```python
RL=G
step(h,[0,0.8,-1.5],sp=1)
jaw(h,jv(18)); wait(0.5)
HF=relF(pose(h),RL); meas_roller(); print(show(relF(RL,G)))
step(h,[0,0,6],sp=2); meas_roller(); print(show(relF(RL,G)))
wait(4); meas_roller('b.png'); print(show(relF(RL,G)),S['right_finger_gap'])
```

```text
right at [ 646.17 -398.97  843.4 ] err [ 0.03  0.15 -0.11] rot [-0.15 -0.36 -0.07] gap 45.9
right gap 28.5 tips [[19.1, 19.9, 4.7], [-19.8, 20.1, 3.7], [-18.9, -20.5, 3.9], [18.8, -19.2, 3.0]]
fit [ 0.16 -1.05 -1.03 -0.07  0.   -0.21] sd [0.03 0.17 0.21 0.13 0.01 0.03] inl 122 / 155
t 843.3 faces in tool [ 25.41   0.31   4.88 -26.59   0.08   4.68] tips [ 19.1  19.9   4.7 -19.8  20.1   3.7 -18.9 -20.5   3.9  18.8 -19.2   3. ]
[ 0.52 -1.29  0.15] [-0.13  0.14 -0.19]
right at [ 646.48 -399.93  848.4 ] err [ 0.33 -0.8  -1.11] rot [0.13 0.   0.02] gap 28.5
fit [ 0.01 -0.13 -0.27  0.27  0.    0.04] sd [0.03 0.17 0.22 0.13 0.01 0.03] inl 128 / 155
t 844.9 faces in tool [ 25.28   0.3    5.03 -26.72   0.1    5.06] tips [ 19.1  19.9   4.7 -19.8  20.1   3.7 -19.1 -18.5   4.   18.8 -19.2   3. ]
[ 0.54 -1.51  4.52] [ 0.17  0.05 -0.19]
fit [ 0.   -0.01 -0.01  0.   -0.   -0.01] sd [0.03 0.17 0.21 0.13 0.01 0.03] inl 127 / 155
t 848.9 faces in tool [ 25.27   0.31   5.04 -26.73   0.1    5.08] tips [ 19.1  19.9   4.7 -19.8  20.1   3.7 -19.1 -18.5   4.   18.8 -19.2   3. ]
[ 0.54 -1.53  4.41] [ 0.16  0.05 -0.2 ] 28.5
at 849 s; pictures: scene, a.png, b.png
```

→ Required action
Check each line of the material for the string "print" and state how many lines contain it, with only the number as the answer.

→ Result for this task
3